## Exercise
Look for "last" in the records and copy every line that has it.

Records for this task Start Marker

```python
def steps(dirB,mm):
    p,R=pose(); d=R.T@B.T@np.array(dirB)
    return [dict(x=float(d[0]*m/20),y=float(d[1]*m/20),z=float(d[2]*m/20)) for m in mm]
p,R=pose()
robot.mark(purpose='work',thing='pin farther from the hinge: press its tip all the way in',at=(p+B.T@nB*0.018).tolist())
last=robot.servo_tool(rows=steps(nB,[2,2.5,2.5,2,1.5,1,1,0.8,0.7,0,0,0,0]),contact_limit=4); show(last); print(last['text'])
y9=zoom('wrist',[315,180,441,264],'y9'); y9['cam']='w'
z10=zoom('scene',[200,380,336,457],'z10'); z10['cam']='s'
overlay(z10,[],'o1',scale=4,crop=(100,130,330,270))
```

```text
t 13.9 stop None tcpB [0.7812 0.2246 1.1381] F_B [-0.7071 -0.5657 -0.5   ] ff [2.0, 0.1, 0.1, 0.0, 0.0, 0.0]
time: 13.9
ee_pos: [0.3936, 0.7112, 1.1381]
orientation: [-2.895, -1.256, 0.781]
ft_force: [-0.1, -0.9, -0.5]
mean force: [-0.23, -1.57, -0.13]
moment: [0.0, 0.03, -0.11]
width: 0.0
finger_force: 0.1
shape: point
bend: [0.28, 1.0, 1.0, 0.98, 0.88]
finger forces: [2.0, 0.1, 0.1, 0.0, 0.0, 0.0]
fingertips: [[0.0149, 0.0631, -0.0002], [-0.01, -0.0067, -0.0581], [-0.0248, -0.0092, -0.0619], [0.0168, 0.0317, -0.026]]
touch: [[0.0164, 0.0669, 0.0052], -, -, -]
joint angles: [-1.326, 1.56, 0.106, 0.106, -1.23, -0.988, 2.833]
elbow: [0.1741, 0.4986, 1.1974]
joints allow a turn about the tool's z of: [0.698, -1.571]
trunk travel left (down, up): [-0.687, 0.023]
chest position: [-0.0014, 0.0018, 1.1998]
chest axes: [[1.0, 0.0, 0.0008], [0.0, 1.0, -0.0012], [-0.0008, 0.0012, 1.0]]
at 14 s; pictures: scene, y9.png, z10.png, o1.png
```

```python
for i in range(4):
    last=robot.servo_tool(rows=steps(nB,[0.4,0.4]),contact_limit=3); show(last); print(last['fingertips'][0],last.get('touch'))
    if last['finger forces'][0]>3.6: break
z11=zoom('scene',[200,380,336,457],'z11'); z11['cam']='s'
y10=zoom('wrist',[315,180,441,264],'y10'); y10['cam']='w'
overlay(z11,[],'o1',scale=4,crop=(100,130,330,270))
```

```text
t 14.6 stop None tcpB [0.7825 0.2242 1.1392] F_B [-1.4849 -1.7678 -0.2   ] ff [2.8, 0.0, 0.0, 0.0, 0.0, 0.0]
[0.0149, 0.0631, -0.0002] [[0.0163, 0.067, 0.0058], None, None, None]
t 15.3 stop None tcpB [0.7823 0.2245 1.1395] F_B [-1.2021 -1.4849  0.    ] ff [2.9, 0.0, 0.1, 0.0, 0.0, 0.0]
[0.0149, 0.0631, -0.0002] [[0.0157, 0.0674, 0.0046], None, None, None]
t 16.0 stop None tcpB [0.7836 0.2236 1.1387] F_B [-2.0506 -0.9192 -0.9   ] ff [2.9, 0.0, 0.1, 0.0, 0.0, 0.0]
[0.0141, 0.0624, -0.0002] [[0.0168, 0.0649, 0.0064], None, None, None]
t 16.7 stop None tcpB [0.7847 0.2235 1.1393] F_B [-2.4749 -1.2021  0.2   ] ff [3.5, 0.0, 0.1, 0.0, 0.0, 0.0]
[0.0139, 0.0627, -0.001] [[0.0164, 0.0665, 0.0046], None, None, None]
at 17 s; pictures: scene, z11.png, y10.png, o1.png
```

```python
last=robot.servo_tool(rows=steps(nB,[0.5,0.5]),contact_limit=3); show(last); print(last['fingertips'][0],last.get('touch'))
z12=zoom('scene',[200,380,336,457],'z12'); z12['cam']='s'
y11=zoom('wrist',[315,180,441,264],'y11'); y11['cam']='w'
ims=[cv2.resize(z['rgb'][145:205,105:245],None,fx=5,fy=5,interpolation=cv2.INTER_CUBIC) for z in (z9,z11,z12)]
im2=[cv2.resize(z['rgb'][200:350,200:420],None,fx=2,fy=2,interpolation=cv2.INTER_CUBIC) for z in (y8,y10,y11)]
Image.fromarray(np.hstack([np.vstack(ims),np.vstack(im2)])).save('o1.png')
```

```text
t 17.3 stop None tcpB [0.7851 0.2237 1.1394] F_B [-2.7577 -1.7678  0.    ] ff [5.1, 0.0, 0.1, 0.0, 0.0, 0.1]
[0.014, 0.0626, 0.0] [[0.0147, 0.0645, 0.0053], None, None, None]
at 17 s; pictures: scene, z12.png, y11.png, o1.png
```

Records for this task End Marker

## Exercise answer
last=robot.servo_tool(rows=steps(nB,[2,2.5,2.5,2,1.5,1,1,0.8,0.7,0,0,0,0]),contact_limit=4); show(last); print(last['text'])
    last=robot.servo_tool(rows=steps(nB,[0.4,0.4]),contact_limit=3); show(last); print(last['fingertips'][0],last.get('touch'))
    if last['finger forces'][0]>3.6: break
last=robot.servo_tool(rows=steps(nB,[0.5,0.5]),contact_limit=3); show(last); print(last['fingertips'][0],last.get('touch'))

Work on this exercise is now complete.